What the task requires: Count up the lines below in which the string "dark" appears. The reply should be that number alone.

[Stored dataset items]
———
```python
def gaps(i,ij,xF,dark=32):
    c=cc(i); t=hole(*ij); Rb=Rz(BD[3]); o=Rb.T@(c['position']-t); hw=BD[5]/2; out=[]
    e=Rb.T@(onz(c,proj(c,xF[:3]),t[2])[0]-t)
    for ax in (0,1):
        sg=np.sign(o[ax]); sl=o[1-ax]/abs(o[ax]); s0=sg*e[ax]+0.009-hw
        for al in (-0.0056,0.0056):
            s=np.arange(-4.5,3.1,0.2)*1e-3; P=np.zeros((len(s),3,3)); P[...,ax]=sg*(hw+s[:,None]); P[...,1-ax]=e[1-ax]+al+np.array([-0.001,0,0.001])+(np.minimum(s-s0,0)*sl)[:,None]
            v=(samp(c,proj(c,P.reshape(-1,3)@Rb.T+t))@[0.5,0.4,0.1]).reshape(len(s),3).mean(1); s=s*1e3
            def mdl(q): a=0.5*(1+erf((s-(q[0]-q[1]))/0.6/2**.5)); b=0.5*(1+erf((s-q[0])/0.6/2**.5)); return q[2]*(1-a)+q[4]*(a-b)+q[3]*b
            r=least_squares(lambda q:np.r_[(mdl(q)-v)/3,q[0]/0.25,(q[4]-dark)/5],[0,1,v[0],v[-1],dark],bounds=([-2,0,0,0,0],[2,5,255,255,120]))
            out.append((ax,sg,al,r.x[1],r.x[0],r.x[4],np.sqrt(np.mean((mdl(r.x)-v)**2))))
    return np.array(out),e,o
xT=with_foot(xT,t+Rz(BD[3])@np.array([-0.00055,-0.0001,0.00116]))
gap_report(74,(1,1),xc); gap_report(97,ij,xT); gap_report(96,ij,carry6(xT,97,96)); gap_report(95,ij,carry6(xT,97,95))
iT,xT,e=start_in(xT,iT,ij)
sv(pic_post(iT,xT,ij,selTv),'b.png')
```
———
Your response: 2